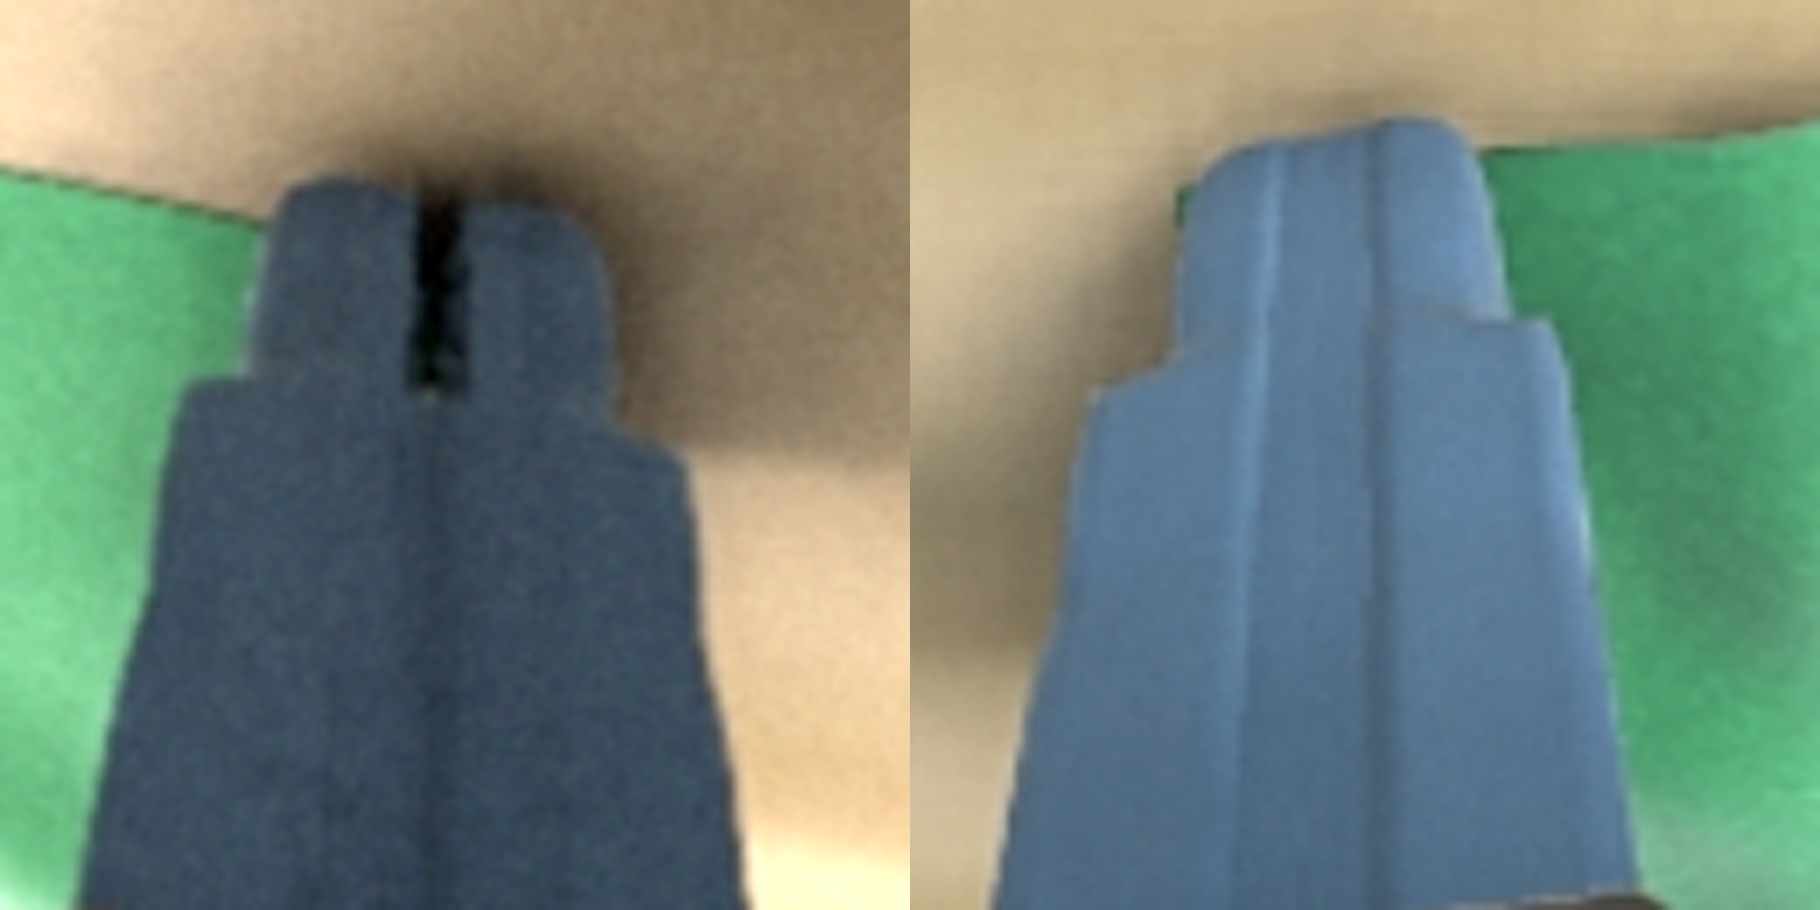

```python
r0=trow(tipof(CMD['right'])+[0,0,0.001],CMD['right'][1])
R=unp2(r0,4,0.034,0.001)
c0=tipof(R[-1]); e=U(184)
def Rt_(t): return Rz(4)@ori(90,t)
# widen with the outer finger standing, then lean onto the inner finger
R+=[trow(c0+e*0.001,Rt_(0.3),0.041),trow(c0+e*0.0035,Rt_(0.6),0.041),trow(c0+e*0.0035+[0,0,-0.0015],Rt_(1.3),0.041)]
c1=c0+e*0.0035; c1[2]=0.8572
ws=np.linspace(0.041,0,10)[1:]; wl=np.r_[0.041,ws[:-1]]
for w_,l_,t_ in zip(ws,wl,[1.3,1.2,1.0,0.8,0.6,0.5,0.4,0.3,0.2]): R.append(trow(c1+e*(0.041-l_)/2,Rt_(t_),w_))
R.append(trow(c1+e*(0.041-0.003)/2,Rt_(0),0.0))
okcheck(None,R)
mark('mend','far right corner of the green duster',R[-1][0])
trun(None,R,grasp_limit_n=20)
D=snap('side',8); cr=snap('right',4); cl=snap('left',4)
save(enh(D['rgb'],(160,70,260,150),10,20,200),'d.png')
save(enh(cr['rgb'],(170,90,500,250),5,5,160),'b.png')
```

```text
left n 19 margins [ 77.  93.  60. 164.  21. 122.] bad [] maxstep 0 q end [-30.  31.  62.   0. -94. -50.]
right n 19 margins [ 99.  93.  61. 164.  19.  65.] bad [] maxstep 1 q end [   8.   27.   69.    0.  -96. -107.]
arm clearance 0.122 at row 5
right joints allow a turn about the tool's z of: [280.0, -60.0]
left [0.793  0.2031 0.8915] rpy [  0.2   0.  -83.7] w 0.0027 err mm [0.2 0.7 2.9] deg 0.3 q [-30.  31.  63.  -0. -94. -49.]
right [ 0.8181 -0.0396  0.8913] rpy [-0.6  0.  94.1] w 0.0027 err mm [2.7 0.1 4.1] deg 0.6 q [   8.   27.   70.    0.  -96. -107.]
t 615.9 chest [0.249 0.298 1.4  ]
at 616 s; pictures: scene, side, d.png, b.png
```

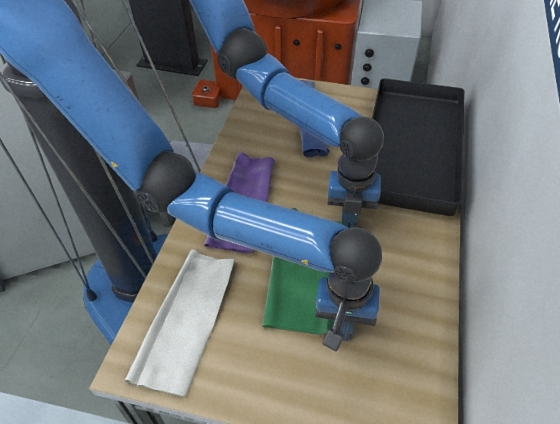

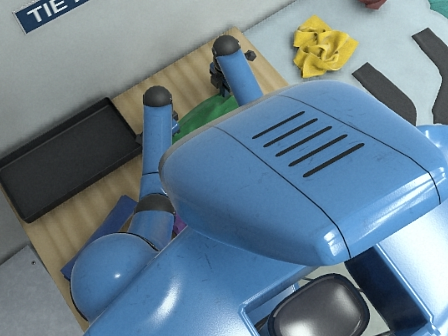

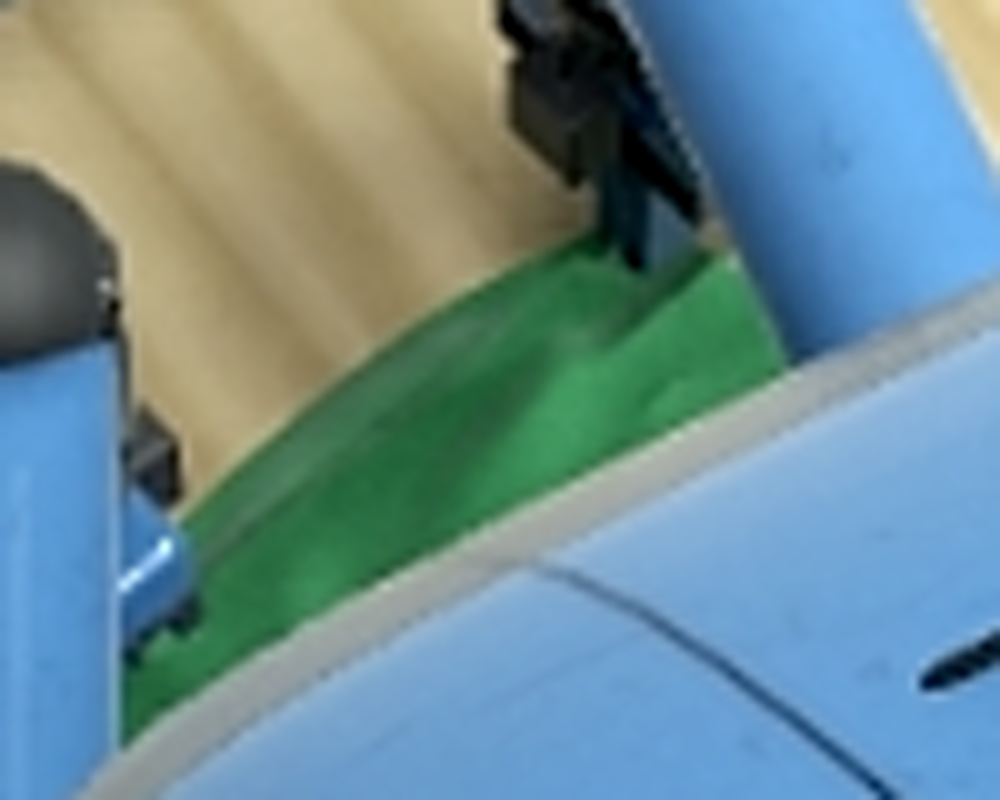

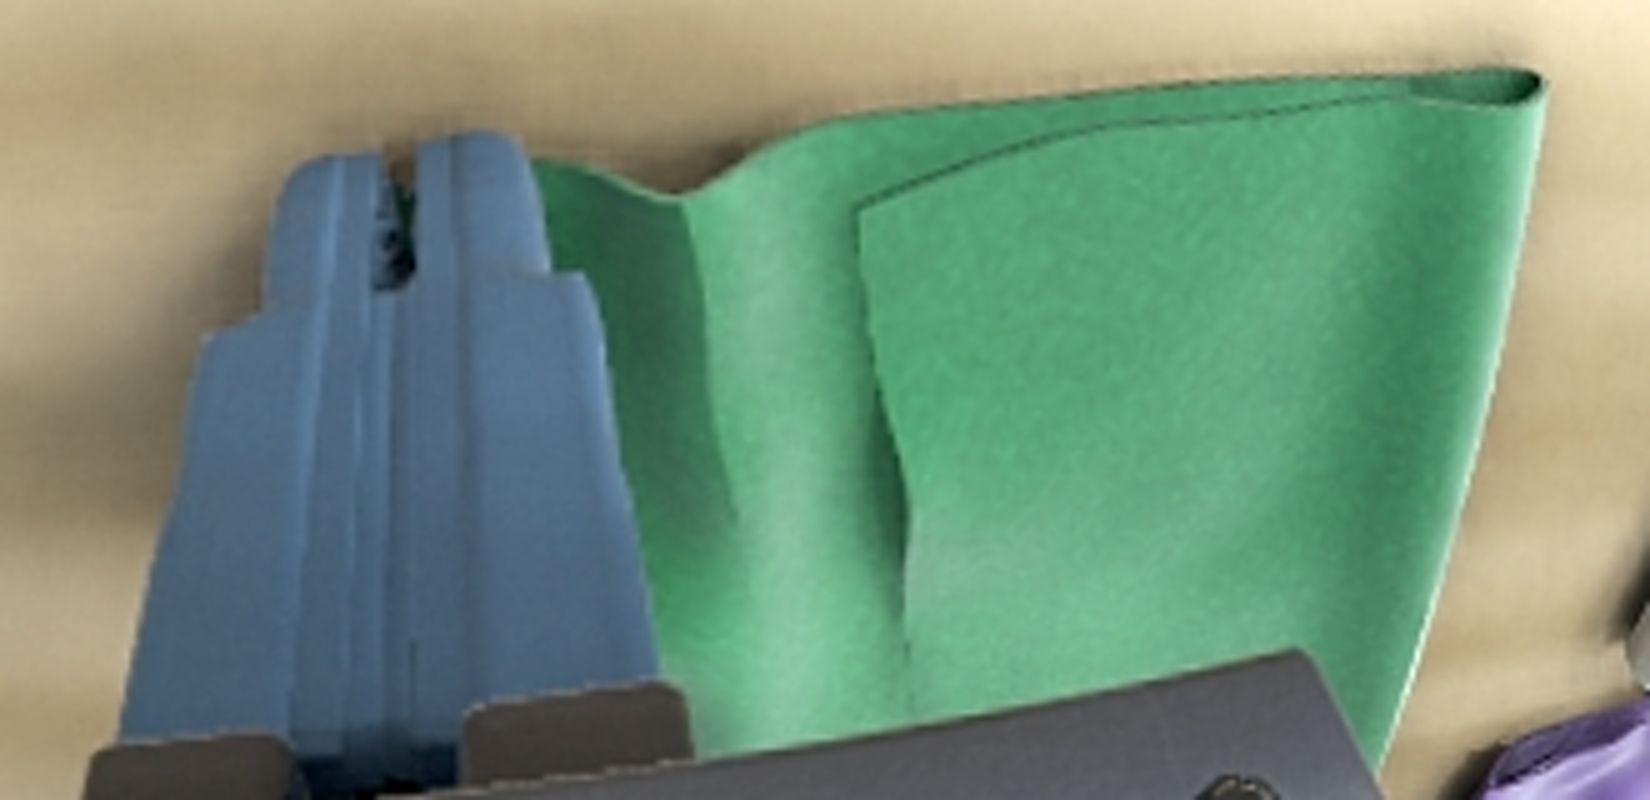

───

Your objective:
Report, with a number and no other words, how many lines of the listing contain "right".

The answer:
6